Vocês carregam algum tipo de influência da filosofia existencialista? Faço essa pergunta porque notei que há um clima profundamente introspectivo nas canções que vocês criam…
Bruno Dorian é um grande fã de Renato Russo e Álvares de Azevedo, um cantor e um poeta que certamente disseram muito sobre o existencialismo em suas obras. Eu também curto muito ambos os artistas, mas no campo próprio da Filosofia, embora eu não siga nenhuma em específica, eu sou um estudioso destas matérias, passando pelo Estoicismo, Imperativo Categórico, Positivismo e certamente pelas coisas do Iluminismo. As matérias que não curto em Filosofia são o Utilitarismo e o Niilismo, mas entendo seus conceitos.Dois pensadores que influenciaram minhas ideias e me influenciam até hoje são Carl Sagan e Jiddu Krishnamurti, cada um no seu campo de pensamento. Recomendo fortemente a leitura e o estudo de quaisquer materiais de ambos.
Sobre as canções, quando escrevo gosto mais de sugerir ideias, conceitos e imagens do que fazer algo totalmente direto (a menos que seja necessário para a resolução da canção), por isso a coisa da introspecção. Penso que é preciso estimular o raciocínio do fã-ouvinte e fazê-lo sentir a música do que entregar algo pronto, hermético e determinado. Assim podemos ter nossa experiência e viagem tanto da perspectiva do público quanto da perspectiva do artista.
“Arte Tumular” e “Turismo Cemiterial” foram abordagens que tiveram reflexos na faixa “Marcha dos Enterros”. Como surgiu a ideia de unir todos os conceitos? Como vocês lidam com a morte – o grande temor da maior parte das pessoas que residem no mundo ocidental.

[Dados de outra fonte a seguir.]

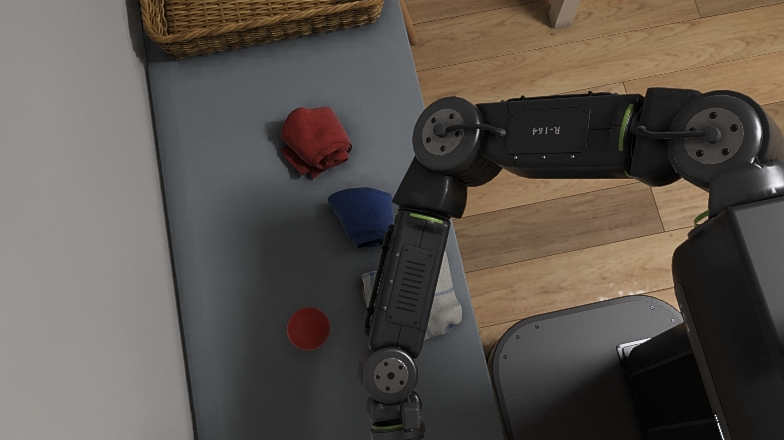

A ideia era fazer um clipe para Marcha dos Enterros que contasse uma história ou conduzisse o olhar para uma viagem conceitual. Gravar no cemitério era algo inusitado e tivemos receio de que não fosse algo de bom gosto, ou bom senso, daí surgiu a ideia de abordar as questões do turismo cemiterial e arte tumular, cujos conceitos não são tão populares. Dessa forma pudemos lançar um olhar diferente da associação de dor e sofrimento que estes lugares normalmente trazem. Claro, todo mundo que já se despediu de um ente querido sabe como é doloroso o ritual de enterramento. Mas a Morte é parte da Vida, e respondendo sua outra pergunta lidamos bem com a inevitabilidade do evento. Importante é tudo que fazemos e deixamos de legado aqui, depois de partirmos ficam as lembranças e saudades.
Da minha parte, não sei se existe algo depois, vida após a morte, tampouco isso me levanta dúvidas perturbadoras. Gosto da vida e pretendo vivê-la da melhor forma possível.
Sinto que há uma aura muito futurista nas músicas de vocês. Poderiam comentar sobre isso?
Creio que pela nossa sonoridade remetemos à essa ideia de futurismo mesmo, no entanto não estamos inventando a roda. A música tonal ocidental é um sucesso há mais de 400 anos e procuramos criar nossas composições conhecendo os meandros da Teoria Musical estabelecida. Já se analisarmos os temas, é natural que a música reflita nossos valores atuais e transmita o espírito do nosso tempo, com todas as dúvidas e angústias que o Eu-Lírico pode sentir e expressar nos dias atuais. Isso sem dúvida é ir em direção ao futuro, que se formos uma espécie inteligente será sustentável, inclusivo e livre de preconceitos e involuções temporárias.